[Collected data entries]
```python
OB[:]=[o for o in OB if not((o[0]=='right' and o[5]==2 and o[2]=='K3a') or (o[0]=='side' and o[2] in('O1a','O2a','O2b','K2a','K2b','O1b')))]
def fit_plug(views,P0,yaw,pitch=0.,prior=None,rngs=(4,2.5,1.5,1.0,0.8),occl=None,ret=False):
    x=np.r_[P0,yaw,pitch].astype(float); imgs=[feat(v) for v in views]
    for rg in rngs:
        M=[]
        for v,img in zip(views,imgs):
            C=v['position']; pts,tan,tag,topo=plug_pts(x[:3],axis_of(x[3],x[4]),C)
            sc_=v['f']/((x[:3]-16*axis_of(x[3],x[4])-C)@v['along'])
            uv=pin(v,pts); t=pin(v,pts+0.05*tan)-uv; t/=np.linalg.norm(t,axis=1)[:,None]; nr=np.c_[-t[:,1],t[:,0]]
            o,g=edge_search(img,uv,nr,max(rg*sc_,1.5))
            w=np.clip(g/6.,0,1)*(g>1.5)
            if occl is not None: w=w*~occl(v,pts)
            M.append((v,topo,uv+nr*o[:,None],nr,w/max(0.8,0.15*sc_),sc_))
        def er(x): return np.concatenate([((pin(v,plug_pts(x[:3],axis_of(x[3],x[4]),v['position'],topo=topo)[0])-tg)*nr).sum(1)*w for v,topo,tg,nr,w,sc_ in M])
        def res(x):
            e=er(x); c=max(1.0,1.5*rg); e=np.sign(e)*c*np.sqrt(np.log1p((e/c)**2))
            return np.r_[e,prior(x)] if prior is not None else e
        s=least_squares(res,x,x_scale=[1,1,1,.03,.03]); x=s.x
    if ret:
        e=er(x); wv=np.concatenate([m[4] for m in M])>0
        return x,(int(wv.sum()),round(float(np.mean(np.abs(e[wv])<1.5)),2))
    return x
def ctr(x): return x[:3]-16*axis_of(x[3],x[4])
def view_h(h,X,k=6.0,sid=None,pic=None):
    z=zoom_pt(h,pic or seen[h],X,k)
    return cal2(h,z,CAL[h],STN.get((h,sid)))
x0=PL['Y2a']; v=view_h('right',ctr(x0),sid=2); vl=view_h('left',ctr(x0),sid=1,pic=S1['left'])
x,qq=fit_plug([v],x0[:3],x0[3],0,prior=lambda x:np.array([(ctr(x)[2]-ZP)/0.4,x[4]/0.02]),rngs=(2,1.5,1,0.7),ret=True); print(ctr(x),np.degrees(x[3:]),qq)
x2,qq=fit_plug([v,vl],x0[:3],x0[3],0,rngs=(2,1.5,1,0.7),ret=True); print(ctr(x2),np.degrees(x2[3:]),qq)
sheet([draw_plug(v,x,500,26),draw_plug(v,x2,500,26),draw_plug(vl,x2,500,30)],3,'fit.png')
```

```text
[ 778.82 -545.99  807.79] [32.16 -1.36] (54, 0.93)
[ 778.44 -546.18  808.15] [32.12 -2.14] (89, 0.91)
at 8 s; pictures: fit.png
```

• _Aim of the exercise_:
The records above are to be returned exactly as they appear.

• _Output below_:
```python
OB[:]=[o for o in OB if not((o[0]=='right' and o[5]==2 and o[2]=='K3a') or (o[0]=='side' and o[2] in('O1a','O2a','O2b','K2a','K2b','O1b')))]
def fit_plug(views,P0,yaw,pitch=0.,prior=None,rngs=(4,2.5,1.5,1.0,0.8),occl=None,ret=False):
    x=np.r_[P0,yaw,pitch].astype(float); imgs=[feat(v) for v in views]
    for rg in rngs:
        M=[]
        for v,img in zip(views,imgs):
            C=v['position']; pts,tan,tag,topo=plug_pts(x[:3],axis_of(x[3],x[4]),C)
            sc_=v['f']/((x[:3]-16*axis_of(x[3],x[4])-C)@v['along'])
            uv=pin(v,pts); t=pin(v,pts+0.05*tan)-uv; t/=np.linalg.norm(t,axis=1)[:,None]; nr=np.c_[-t[:,1],t[:,0]]
            o,g=edge_search(img,uv,nr,max(rg*sc_,1.5))
            w=np.clip(g/6.,0,1)*(g>1.5)
            if occl is not None: w=w*~occl(v,pts)
            M.append((v,topo,uv+nr*o[:,None],nr,w/max(0.8,0.15*sc_),sc_))
        def er(x): return np.concatenate([((pin(v,plug_pts(x[:3],axis_of(x[3],x[4]),v['position'],topo=topo)[0])-tg)*nr).sum(1)*w for v,topo,tg,nr,w,sc_ in M])
        def res(x):
            e=er(x); c=max(1.0,1.5*rg); e=np.sign(e)*c*np.sqrt(np.log1p((e/c)**2))
            return np.r_[e,prior(x)] if prior is not None else e
        s=least_squares(res,x,x_scale=[1,1,1,.03,.03]); x=s.x
    if ret:
        e=er(x); wv=np.concatenate([m[4] for m in M])>0
        return x,(int(wv.sum()),round(float(np.mean(np.abs(e[wv])<1.5)),2))
    return x
def ctr(x): return x[:3]-16*axis_of(x[3],x[4])
def view_h(h,X,k=6.0,sid=None,pic=None):
    z=zoom_pt(h,pic or seen[h],X,k)
    return cal2(h,z,CAL[h],STN.get((h,sid)))
x0=PL['Y2a']; v=view_h('right',ctr(x0),sid=2); vl=view_h('left',ctr(x0),sid=1,pic=S1['left'])
x,qq=fit_plug([v],x0[:3],x0[3],0,prior=lambda x:np.array([(ctr(x)[2]-ZP)/0.4,x[4]/0.02]),rngs=(2,1.5,1,0.7),ret=True); print(ctr(x),np.degrees(x[3:]),qq)
x2,qq=fit_plug([v,vl],x0[:3],x0[3],0,rngs=(2,1.5,1,0.7),ret=True); print(ctr(x2),np.degrees(x2[3:]),qq)
sheet([draw_plug(v,x,500,26),draw_plug(v,x2,500,26),draw_plug(vl,x2,500,30)],3,'fit.png')
```

```text
[ 778.82 -545.99  807.79] [32.16 -1.36] (54, 0.93)
[ 778.44 -546.18  808.15] [32.12 -2.14] (89, 0.91)
at 8 s; pictures: fit.png
```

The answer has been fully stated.